VII. Diese Auslegung des § 11 Abs. 1 Satz 3 KGG verstößt auch nicht gegen den in Art. 20 GG festgelegten Grundsatz der Sozialstaatlichkeit, der gesetzgebende, vollziehende und rechtsprechende Gewalt verpflichtet, bei allen ihren Maßnahmen und Entscheidungen den Maßstab der sozialen Gerechtigkeit zu beachten (vgl. Mangoldt-Klein, Bonner Grundgesetz I 1957 Anm. 4). Denn die Beitragsregelung des KGG begegnet, wie das BVerfG (Bd. 11, 118) entschieden hat, keinen verfassungsrechtlichen Bedenken, da die Befreiungsvorschriften des § 11 Abs. 1 KGG die besonderen Gegebenheiten der Einkommensschwachen hinreichend berücksichtigen. Die Entscheidung aber, bis zu welcher Einkommenshöhe Beitragsfreiheit gewährt wird, und welcher Einkommensbegriff hierbei anzuwenden ist, liegt allein im Willen des Gesetzgebers. Sie hängt weitgehend davon ab, welche Mittel zur Bewältigung der im KGG gestellten sozialen Aufgabe erforderlich sind. Unter dieser Zielsetzung kann der erkennende Senat keine soziale Ungerechtigkeit darin finden, dass § 11 Abs. 1 Satz 3 KGG nicht von den weitergehenden Einkommensbegriffen eines anders gearteten Rechtsgebietes, nämlich des Steuerrechts, sondern von einem eigenständigen Einkommensbegriff ausgeht, der die Wirkung steuerlicher Vergünstigungen auf das Steuerrecht beschränkt lässt und sie nicht nochmals zur Grundlage einer besonderen Vergünstigung im Kindergeldrecht, nämlich der Beitragsbefreiung nach § 11 Abs. 1 Satz 3 KGG, macht.

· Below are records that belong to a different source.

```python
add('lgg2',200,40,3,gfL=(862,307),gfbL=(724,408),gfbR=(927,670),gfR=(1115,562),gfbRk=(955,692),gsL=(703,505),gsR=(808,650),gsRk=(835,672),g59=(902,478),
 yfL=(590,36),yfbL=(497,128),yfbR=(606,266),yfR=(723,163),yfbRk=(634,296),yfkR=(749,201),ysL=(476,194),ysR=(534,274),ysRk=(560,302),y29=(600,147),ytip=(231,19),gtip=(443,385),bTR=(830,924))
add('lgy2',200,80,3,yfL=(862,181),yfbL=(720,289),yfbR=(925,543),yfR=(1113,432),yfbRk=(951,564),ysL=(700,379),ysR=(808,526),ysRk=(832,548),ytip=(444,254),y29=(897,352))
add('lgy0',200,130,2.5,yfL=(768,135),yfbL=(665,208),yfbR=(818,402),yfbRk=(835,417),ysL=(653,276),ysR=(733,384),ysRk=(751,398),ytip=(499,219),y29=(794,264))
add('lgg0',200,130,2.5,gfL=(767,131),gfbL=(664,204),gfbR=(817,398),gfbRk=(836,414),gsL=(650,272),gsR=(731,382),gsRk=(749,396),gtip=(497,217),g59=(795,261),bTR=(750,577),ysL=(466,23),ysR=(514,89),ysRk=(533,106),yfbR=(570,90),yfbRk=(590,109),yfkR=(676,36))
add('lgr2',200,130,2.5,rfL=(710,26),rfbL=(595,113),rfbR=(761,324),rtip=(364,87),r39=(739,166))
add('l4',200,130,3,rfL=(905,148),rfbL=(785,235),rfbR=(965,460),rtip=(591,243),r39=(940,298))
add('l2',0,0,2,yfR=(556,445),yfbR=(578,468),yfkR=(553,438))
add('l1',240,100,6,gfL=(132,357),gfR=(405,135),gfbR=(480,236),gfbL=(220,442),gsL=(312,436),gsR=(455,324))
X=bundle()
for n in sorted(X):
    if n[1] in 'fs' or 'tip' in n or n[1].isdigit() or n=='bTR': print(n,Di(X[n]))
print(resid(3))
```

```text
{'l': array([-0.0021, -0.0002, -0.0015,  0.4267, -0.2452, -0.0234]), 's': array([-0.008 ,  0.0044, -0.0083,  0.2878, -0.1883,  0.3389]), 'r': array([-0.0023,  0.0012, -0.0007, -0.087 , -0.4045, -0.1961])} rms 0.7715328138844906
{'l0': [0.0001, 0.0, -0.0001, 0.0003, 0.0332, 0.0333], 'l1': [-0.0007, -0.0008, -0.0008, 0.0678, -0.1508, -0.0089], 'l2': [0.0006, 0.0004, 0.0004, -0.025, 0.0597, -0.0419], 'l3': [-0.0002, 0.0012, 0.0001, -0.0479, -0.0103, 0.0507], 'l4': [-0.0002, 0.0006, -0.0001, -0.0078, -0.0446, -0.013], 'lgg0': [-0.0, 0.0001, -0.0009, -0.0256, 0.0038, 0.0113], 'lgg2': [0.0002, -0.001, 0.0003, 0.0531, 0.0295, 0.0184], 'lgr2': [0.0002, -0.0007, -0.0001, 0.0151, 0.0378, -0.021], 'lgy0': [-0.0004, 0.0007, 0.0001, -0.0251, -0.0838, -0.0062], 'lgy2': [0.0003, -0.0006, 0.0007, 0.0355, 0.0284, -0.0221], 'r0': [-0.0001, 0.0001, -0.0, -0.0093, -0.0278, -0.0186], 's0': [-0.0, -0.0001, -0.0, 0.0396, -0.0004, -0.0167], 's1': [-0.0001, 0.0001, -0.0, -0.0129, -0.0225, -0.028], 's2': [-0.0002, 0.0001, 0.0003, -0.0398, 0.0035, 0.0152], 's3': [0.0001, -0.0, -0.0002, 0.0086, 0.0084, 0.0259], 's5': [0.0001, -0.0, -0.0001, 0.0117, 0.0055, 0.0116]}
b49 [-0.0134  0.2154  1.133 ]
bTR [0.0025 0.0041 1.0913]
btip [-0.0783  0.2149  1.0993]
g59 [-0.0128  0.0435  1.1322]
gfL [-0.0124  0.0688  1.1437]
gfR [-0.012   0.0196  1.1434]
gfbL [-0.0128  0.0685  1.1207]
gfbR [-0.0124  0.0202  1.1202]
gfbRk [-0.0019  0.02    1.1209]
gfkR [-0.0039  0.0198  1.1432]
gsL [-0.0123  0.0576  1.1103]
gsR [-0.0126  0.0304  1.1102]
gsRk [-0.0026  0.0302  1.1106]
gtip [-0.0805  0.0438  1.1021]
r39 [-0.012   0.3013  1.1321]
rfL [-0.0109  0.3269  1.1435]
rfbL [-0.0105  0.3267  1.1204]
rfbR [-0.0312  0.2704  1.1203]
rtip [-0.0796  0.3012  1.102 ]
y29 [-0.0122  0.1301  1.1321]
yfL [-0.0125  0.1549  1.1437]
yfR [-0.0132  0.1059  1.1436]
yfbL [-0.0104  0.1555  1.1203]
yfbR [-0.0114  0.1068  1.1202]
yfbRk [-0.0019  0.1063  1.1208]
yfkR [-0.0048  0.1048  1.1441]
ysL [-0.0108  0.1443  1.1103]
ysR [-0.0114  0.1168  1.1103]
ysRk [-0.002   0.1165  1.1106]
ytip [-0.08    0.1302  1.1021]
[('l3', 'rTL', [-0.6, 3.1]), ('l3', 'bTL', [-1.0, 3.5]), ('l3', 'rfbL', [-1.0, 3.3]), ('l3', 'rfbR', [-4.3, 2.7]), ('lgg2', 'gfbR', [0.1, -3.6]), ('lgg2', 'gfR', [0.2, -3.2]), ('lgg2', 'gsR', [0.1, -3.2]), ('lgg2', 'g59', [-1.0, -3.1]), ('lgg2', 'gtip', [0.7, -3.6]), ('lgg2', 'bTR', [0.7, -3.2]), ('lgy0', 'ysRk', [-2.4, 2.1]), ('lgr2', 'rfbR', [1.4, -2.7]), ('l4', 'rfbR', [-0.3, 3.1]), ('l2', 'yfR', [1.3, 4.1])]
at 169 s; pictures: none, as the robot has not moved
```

Aus alledem ergibt sich, dass unter Einkommen nach § 11 Abs. 1 Satz 3 KGG weder das Einkommen im Sinne des § 2 Abs. 2 EStG noch das zu versteuernde Einkommen im Sinne des § 32 Abs. 1 EStG zu verstehen ist. Demnach können bereits die von der Klägerin geltend gemachten Sonderausgaben in Höhe von DM 1769,- nicht als einkommensmindernd berücksichtigt werden. Damit überschreitet aber ihr Einkommen im Jahre 1958 jedenfalls die Grenze des § 11 Abs. 1 Satz 3 KGG, so dass hier die Frage der Absetzung von außergewöhnlichen Belastungen ohne Bedeutung bleibt.
Die Revision der Klägerin muss daher als unbegründet zurückgewiesen werden.
Da beide Beteiligten ihr Einverständnis dazu erklärt haben, kann die Entscheidung ohne mündliche Verhandlung ergehen (§§ 165, 153, 124 SGG).
Die Entscheidung über die Kosten beruht auf § 193 SGG.